Now at 25 years old, my son has worked hard to carve out a life for himself in music that draws from the hearing he has, instead of suffering from the hearing he has lost. He was not willing to sacrifice his love of music, where he is so gifted and skilled after many years of instruction and practice. Through an incredible music engineering program, spotlighting the lower-mid to upper-mid frequencies, Josh trained his ears within the sonic spectrum. He developed the sophistication to work within frequencies not affected by chemo-induced hearing loss. As so many of our survivors do, he accentuated what he can do, to overcompensate and accommodate what he cannot do because of long-term side effects. This is not an easy process and is a continual one as more challenges present themselves over time. It is what a survivor must do when insisting on a life of quality in survivorship.

 

A Brighter Future For Children Now With Pedmark

The development of Pedmark presents a brighter future for children diagnosed with cancer. Removing the possibility of hearing loss removes a long-term side effect that brings with it so much challenge, cost, and anxiety, often in children dealing with other significant side effects as well.
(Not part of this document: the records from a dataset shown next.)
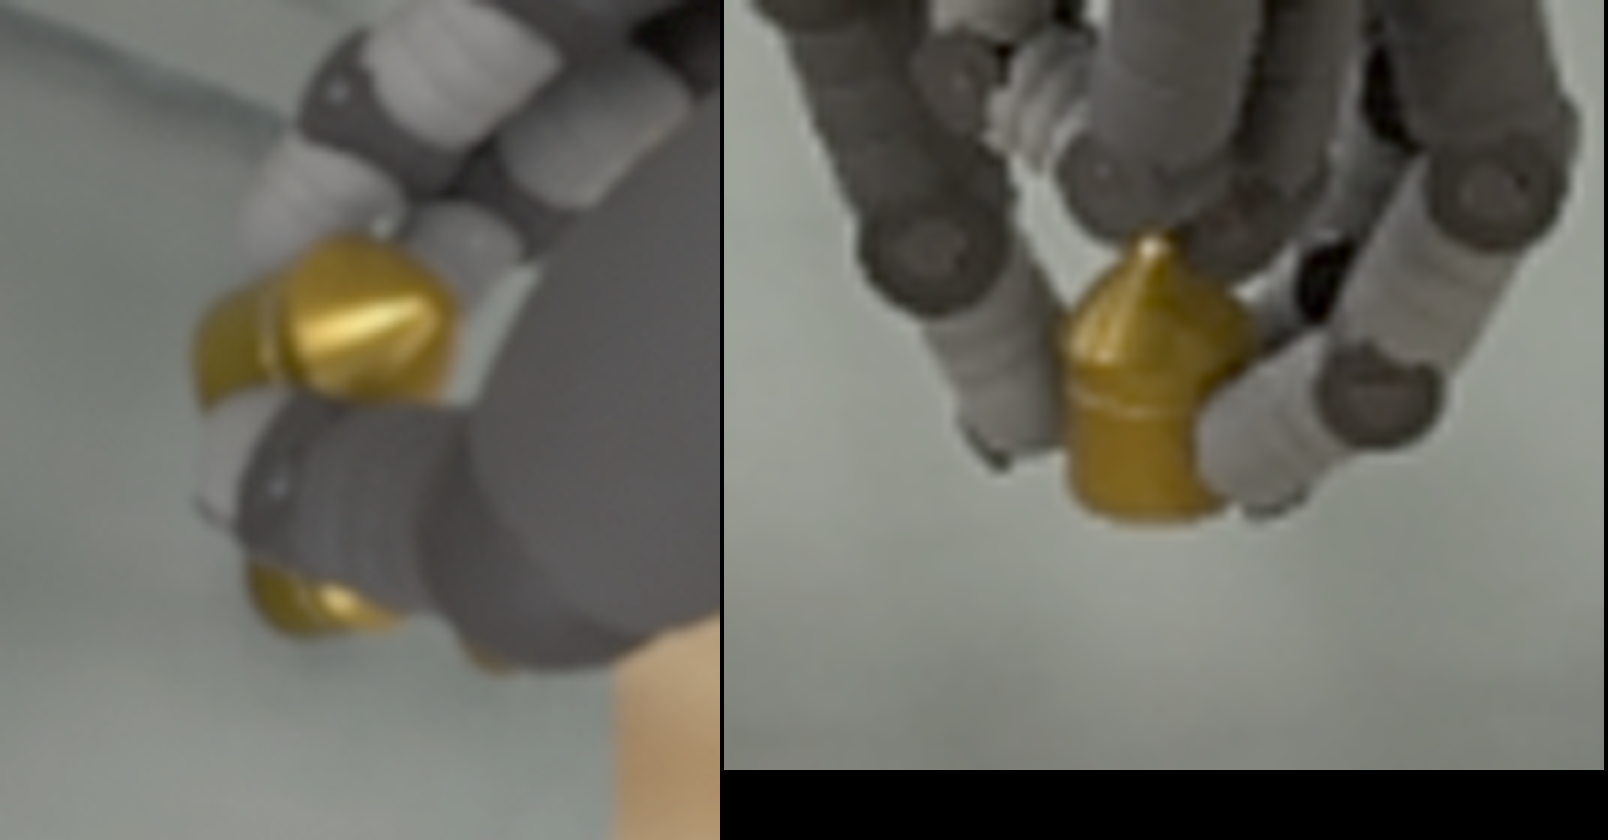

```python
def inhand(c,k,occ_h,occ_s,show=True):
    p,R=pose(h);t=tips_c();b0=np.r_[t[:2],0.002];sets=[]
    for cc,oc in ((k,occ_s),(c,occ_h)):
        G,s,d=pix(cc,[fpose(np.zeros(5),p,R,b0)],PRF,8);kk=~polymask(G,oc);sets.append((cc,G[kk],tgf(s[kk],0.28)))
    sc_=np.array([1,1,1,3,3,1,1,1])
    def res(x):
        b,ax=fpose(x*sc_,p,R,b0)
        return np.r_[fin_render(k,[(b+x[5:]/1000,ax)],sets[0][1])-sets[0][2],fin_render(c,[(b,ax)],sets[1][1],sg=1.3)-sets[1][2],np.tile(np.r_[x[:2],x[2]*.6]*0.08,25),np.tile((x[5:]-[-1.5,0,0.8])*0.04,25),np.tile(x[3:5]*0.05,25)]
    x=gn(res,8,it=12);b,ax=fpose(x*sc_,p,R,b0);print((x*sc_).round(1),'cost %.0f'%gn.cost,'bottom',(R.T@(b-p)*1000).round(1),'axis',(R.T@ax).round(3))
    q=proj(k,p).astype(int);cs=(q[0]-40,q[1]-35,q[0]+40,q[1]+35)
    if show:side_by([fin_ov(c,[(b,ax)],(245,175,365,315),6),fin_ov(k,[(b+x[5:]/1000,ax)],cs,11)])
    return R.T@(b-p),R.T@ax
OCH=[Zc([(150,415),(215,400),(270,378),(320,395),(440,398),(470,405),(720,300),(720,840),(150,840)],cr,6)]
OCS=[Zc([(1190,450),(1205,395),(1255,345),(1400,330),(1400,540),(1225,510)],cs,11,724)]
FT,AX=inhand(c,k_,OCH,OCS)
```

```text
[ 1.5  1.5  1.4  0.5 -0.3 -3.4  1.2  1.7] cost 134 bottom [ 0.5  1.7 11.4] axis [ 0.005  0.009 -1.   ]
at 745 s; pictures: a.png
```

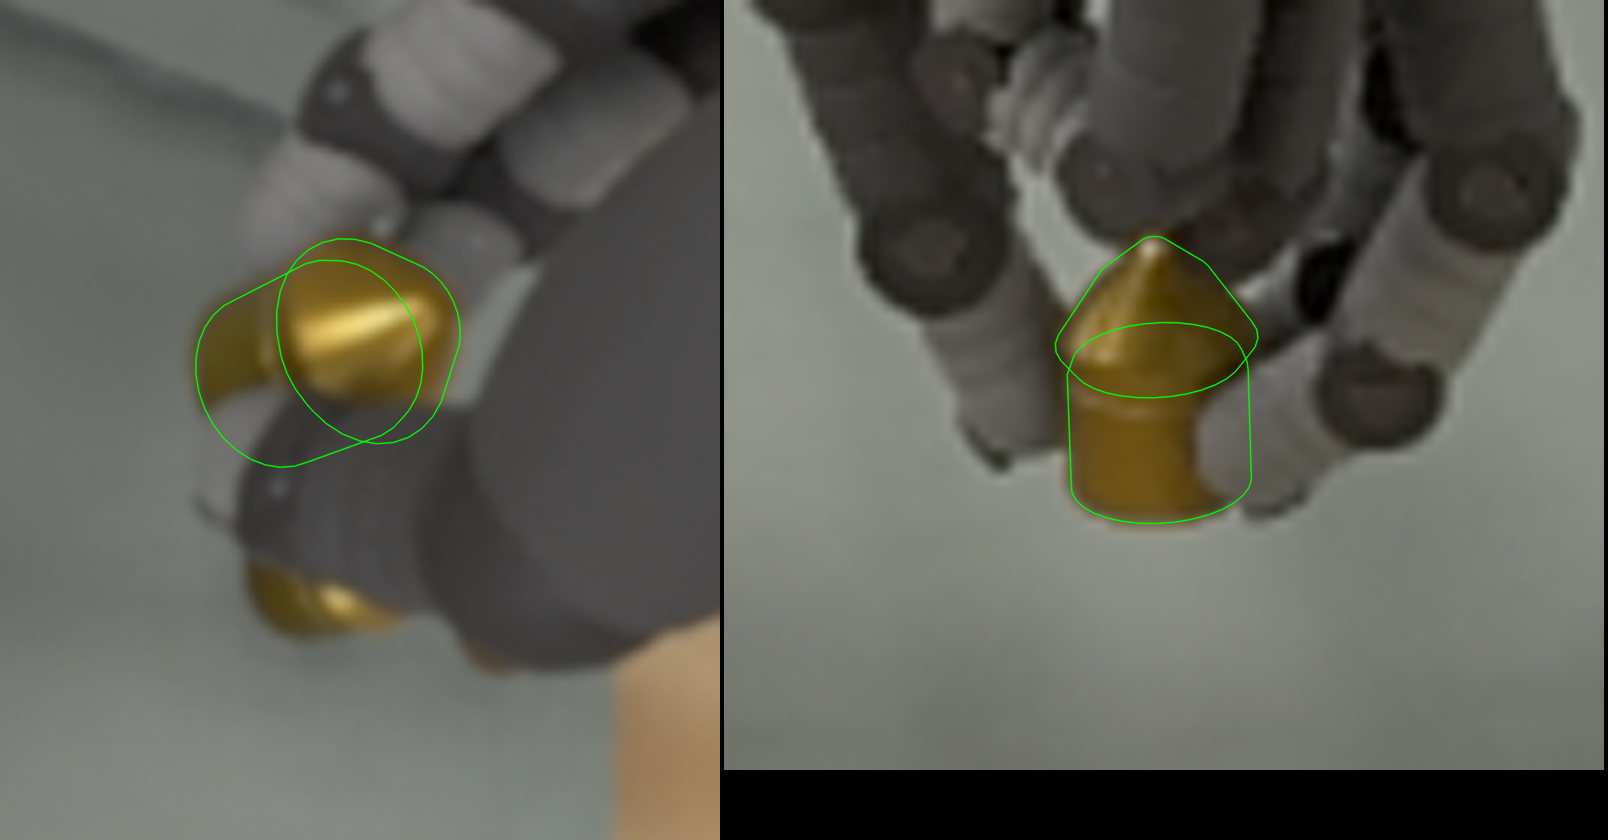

Not only does Pedmark preserve a higher quality of life by maintaining a child’s hearing, but it also helps our children feel more “normal” when returning to their families, school, or work after treatment. With Pedmark, we are one giant step closer to the cure we all dream for our children while in treatment. Children can return to a life more normal because our children can be healthier and happier for the remainder of their lives. After treatment, Pedmark helps our children thrive in survivorship.